Methods: We led participants (n = 256) to believe that they were interacting online with a real person, while playing Dyad3D, a maze navigation game where players must work together to open doors and complete the levels. The diagnostic status of the other player for participants was manipulated, with participants randomly assigned to one of three conditions: a no disclosure condition, without diagnostic information; a dyslexia disclosure condition; and an autism disclosure condition. However, in all conditions participants were actually playing with an Agent programmed to behave exactly the same way across all interactions. A post-game questionnaire recorded participants’ self-reported perceptions of the interaction, including levels of coordination and helpfulness. Behavioural measures of participant activity in the game were also recorded, such as the mean distance from the Agent (coordination), and frequency of opening doors in the maze for the Agent (helpfulness).
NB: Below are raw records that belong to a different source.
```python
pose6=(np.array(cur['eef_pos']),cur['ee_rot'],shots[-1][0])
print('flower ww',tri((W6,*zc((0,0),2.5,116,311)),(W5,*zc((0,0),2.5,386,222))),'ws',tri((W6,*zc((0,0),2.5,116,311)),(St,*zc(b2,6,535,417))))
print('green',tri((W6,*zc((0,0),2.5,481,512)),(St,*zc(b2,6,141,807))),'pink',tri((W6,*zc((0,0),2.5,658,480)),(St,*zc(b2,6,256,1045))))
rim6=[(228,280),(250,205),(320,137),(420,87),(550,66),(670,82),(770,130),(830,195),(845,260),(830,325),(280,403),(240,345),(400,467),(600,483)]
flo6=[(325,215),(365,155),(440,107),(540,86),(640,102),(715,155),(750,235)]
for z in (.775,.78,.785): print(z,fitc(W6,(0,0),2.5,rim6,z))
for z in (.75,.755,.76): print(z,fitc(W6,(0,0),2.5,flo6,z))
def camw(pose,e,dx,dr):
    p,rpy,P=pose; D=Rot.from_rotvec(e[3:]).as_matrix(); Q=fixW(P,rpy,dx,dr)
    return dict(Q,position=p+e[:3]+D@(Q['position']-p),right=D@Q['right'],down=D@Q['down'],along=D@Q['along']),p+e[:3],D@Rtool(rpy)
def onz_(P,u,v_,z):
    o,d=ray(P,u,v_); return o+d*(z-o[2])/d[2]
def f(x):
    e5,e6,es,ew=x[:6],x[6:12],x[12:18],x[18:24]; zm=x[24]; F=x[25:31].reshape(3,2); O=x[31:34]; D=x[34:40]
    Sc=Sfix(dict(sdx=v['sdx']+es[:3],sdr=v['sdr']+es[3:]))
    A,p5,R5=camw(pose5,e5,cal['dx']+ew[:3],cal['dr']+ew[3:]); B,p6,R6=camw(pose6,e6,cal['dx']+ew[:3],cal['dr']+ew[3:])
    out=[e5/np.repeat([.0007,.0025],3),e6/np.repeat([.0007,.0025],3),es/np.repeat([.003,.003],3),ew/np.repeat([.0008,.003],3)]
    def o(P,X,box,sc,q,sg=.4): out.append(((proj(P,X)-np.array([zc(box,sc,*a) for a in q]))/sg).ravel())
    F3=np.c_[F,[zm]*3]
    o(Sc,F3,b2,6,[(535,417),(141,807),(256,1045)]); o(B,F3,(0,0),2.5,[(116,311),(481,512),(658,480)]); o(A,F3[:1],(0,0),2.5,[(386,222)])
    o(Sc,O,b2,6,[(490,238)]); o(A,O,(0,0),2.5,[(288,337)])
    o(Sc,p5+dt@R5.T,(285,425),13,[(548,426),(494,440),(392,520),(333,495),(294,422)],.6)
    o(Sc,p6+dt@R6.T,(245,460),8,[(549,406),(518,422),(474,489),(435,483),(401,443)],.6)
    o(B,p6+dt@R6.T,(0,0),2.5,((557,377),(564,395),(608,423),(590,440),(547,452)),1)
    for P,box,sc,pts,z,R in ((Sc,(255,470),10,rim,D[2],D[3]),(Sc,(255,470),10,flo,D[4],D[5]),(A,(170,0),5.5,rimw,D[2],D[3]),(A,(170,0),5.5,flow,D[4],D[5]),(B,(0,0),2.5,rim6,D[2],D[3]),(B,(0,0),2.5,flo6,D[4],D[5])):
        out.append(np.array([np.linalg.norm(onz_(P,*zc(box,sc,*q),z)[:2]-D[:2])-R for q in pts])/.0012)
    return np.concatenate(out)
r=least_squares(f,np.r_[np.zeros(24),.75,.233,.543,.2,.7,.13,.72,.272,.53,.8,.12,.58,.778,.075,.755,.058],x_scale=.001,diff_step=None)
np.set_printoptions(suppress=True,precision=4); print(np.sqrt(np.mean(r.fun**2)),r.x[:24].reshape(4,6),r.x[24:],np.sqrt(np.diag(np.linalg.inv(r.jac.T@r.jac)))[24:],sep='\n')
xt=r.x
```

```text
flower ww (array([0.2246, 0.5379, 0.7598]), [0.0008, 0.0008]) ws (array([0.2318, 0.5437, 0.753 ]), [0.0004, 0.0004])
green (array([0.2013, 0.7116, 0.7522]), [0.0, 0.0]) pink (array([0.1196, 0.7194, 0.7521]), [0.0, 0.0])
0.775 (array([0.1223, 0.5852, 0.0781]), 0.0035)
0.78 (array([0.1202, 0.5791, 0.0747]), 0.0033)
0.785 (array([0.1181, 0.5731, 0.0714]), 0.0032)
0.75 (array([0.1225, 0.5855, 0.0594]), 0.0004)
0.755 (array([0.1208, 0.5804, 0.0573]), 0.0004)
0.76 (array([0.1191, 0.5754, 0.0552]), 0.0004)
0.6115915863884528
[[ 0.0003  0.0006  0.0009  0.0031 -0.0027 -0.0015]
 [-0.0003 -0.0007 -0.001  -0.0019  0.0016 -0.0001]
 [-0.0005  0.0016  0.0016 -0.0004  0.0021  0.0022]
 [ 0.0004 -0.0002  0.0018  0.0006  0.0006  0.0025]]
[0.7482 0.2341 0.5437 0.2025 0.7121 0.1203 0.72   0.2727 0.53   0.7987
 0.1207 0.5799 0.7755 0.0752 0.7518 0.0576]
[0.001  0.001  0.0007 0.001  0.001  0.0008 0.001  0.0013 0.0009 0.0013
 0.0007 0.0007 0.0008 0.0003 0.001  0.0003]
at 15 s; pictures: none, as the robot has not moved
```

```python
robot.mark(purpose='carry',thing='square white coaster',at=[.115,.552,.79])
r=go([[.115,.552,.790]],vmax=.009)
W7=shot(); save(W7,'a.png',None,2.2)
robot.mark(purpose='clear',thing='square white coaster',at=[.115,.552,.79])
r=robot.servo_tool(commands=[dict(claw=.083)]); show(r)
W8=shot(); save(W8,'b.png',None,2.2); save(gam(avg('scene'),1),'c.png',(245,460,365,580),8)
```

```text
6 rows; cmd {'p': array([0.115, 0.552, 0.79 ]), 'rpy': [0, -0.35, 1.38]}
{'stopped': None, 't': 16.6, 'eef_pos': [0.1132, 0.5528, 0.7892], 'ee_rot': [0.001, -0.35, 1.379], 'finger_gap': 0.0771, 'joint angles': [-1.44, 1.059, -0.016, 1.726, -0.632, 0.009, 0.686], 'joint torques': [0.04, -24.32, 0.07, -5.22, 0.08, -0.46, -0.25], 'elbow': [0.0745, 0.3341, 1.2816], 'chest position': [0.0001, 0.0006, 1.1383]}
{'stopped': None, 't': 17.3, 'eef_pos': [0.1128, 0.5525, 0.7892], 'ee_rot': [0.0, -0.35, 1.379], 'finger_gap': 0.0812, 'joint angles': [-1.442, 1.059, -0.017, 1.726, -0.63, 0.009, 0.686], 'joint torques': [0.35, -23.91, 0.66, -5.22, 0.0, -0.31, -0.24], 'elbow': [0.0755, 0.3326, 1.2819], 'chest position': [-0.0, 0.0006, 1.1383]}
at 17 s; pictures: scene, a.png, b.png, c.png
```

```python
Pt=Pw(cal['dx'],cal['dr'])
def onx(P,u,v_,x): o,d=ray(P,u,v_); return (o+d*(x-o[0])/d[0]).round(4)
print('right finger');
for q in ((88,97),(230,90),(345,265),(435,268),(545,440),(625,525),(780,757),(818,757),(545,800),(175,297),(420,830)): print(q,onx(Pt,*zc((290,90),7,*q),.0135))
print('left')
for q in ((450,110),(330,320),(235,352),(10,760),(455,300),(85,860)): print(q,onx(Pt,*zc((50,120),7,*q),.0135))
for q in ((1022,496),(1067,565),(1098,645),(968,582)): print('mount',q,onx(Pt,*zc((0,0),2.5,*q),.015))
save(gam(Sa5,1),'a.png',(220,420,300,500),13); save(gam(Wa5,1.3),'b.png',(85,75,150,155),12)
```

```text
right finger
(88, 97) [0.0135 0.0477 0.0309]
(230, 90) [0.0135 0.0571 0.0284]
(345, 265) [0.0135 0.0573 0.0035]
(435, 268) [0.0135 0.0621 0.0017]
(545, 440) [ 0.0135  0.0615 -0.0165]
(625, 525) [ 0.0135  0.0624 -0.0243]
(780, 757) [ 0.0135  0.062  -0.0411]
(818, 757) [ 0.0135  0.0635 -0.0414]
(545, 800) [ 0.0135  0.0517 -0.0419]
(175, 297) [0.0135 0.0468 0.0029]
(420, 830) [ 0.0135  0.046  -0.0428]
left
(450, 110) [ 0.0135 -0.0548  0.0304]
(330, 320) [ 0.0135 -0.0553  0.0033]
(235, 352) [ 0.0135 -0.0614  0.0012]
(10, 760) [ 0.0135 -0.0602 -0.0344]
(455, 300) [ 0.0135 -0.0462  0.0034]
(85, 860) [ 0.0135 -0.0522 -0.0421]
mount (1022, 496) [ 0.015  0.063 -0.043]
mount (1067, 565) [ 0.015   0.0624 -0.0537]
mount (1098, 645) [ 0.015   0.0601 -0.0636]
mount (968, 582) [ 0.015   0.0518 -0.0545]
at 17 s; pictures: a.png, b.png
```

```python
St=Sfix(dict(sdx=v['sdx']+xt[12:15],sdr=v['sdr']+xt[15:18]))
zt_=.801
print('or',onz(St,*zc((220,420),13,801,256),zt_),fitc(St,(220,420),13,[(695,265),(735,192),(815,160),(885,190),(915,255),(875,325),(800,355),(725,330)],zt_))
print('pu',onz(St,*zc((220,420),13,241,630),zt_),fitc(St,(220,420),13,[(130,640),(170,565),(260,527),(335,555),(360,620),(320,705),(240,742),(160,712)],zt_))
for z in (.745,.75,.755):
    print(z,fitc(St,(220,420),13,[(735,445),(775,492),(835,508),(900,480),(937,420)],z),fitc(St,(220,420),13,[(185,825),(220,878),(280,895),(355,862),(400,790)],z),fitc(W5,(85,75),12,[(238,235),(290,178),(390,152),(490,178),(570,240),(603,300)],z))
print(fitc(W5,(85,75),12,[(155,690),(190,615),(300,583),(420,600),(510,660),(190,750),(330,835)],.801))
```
Results: Our findings show that Dyad3D proved to be an efficient and viable method for creating a believable interaction (deception success rate >96%). Diagnostic disclosure of autism resulted in the Agent being perceived as more intelligent and useful, compared with either the no-diagnosis (p< .001) or dyslexia condition (p= .028). However, a comparison of self-reported helpfulness with in-game metrics showed no significant association between perception of helpfulness towards the Agent and actual helping behaviour towards the Agent (p= .667).
Conclusions: The findings suggest a “helping-bias”, whereby individuals who receive knowledge of another person’s diagnosis of autism over-estimate their own helpfulness towards the diagnosed individual. This finding highlights a risk that if autistic people claim they are not being helped adequately by non-autistic others, non-autistic others would not see such claims as having legitimacy.